Cost-Effectiveness Analysis of Heart Rate Characteristics Monitoring to Improve Survival for Very Low Birth Weight Infants

William King MS1, Waldemar A. Carlo MD2, T. Michael O’Shea MD3, Robert Schelonka MD4

1Medical Predictive Science Corporation, Charlottesville, VA, wking@heroscore.com
2University of Alabama at Birmingham, Birmingham, AL
3University of North Carolina, Chapel Hill, NC
4Oregon Health Sciences University, Portland, OR

Background:

In a randomized controlled trial (RCT) of 3,003 VLBW patients, heart rate characteristics (HRC) display was associated with a 22% reduction in all-cause mortality. (NCT00307333)

Objective:

Use data on resource utilization and outcomes from the RCT to analyze the cost-effectiveness of HRC monitoring.

Methods:

  • Secondary analysis of cost-effectiveness from birth to NICU discharge, up to 120 days.
  • Estimated each patient’s cost from a third-party perspective in 2021 USD.
  • Applied specific per diem rates for ventilated or non-ventilated status as follows,
    Day 1: $4,241 or $1,442
    Days 2 to 28: $3,562 or $1,164
    Days 29+: $3,577 or $1,164
  • Computed the incremental cost-effectiveness ratio and then used nonparametric boot-strapping with 5000 replications to evaluate uncertainty.
  • Additionally evaluated cost-effectiveness from a hospital perspective.

Results:

  • From a third-party perspective, the incremental cost-effectiveness ratio of HRC-monitoring was $34,720 per additional life saved.
  • 95% of boot-strap replications fell below $449,291 per additional life saved (Fig 1a and 1c).
  • In 70% of bootstrap replications, cost per survivor was lower in the HRC-display arm than the non-display arm.
  • From a hospital perspective, implementing HRC-monitoring would result in net profit of $1,338 per VLBW patient.

Table 1. Demographics, Mortality, and Resource Utilization.

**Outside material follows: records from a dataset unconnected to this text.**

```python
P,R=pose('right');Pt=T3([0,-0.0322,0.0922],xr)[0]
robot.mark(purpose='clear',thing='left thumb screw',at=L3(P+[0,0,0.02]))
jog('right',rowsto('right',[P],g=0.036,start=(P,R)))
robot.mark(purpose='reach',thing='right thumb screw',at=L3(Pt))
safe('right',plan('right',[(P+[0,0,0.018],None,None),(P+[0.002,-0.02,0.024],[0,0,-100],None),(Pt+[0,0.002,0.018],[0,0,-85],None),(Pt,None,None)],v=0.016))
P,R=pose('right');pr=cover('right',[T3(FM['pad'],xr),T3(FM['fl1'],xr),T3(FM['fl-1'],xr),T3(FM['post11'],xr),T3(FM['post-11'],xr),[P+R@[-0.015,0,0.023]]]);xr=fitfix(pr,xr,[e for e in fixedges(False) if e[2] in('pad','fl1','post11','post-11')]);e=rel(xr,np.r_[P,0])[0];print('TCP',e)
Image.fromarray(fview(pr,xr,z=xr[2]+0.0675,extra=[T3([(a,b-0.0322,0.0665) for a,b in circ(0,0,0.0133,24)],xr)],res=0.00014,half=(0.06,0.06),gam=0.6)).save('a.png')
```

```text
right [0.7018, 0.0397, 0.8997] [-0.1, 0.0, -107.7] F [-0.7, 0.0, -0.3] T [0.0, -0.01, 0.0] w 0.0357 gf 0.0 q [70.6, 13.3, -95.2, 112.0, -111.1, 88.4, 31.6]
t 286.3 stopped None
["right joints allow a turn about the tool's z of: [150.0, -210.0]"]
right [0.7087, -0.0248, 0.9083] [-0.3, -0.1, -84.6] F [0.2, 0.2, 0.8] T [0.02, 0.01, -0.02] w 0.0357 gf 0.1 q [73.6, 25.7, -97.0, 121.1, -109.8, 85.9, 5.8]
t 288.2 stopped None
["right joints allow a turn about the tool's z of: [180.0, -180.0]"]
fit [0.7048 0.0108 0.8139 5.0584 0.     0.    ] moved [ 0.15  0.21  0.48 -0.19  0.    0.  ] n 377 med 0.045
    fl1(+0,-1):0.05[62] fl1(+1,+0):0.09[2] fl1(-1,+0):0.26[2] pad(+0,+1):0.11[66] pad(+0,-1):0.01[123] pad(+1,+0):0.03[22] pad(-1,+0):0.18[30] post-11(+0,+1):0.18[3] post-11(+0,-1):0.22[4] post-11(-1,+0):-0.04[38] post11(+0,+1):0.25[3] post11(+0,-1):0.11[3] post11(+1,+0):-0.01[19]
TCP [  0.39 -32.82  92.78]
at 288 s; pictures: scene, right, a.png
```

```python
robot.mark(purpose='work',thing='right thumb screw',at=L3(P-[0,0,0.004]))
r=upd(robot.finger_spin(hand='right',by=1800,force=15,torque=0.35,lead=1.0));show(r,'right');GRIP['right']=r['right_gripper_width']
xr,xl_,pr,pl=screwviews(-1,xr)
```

Figure 1: Cost-effectiveness Acceptability Curve

HeRO Cost-effectiveness Acceptability Curve

Cost-effectiveness Acceptability Curve

Figure 1: a- the Cost-effectiveness Acceptability Curve is derived by varying the Willingness-to-pay threshold from zero to infinity as the fraction of bootstrapping replications on the cost-effectiveness plane that fall below or to the right is calculated (b-d). b- Willingness-to-pay set to the value that bisects the boot-strapped replications into 50% cost-effective and 50% not cost-effective: $36,986 (blue dotted line). c- Willingness-to-pay set to the value for which 95% of replications are cost-effective: $449,291 (green dashed line). d- Willingness-to-pay set to $10,000,000 (red dot-dashed line), yielding 98% of replications as cost-effective.

Conclusions:

  • HRC-monitoring appears cost-effective for increasing survival among VLBW infants.
  • Universal HRC-monitoring of NICU patients is likely to improve both patient survival and hospital profit.